As a young professional, you have millions of dreams: You want to buy a car and a house, holiday at exotic locations, and fulfil the expectations of your family. However, there is a financial cost attached to all these dreams for which you need to invest and save.
The three traditional thumb rules of investment are: start early, diversify your portfolio and take risks. While there is nothing inaccurate about these financial mantras, when you have just started a new job, or are dissatisfied with the current job, or you’re coping with unemployment and have debts to repay, financial planning may be the last thing on your mind. The good news is that in spite of your circumstances, there is a way to invest wisely and meet your financial goals.
Here is a basic guide to making investing a simple affair for young professionals.
Prioritize Monthly Spends
“I don’t know how much to save, so I end up spending more.”
If you are in a similar dilemma, follow Warren Buffet’s advice: don't save what is left after spending; spend what is left after saving.
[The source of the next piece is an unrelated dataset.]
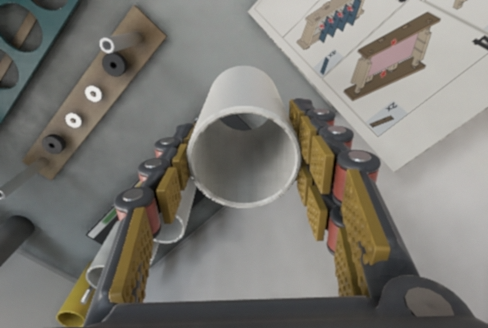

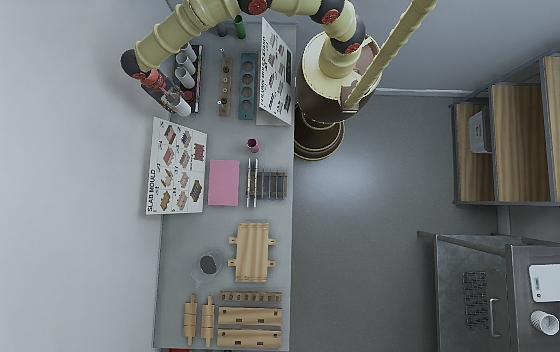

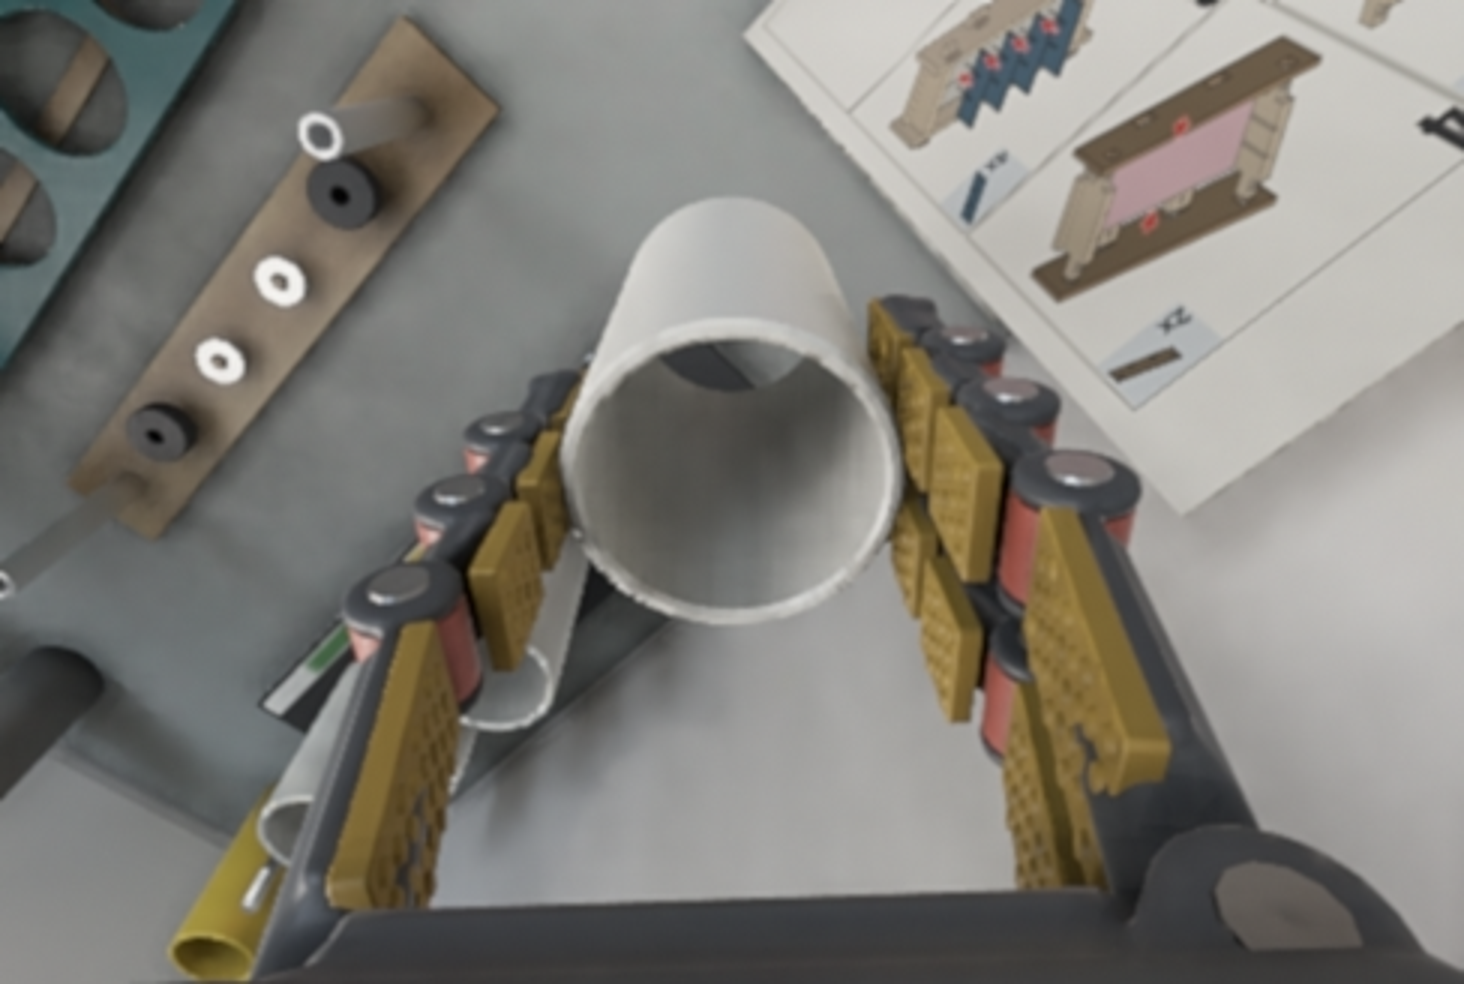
Before the fifth of every month, put all your expenses in two buckets: priority (for example, rent, EMI, utility bills or household expenses) and non-essentials (for example, entertainment, travel, etc). This budgeting will help you spend only on what is necessary and save the rest.
Maintain at least Two Different Bank Accounts
It is a natural tendency to spend more when you see a higher bank balance. You can keep this habit at bay by maintaining two different bank accounts; one for regular expenses and the other to grow your nest egg. As soon as you get your paycheck, put around 20-25% of it straight into your investment account. Even if there are no earnings for a few months, try not to touch your nest egg.
Plan Your Taxes Ahead
Only fools rush their tax planning at the last moment. By doing your tax planning at the beginning of the financial year, you can save a good amount of money in the form of higher tax refunds, reducing tax penalties and earning more interest on investments. Let’s say, if you invest in a tax-saving instrument in April 2018, the money will have one year to grow and fetch a higher interest compared to investing it in the last quarter of the financial year. The saved amount of taxes can be utilised towards further re-investment.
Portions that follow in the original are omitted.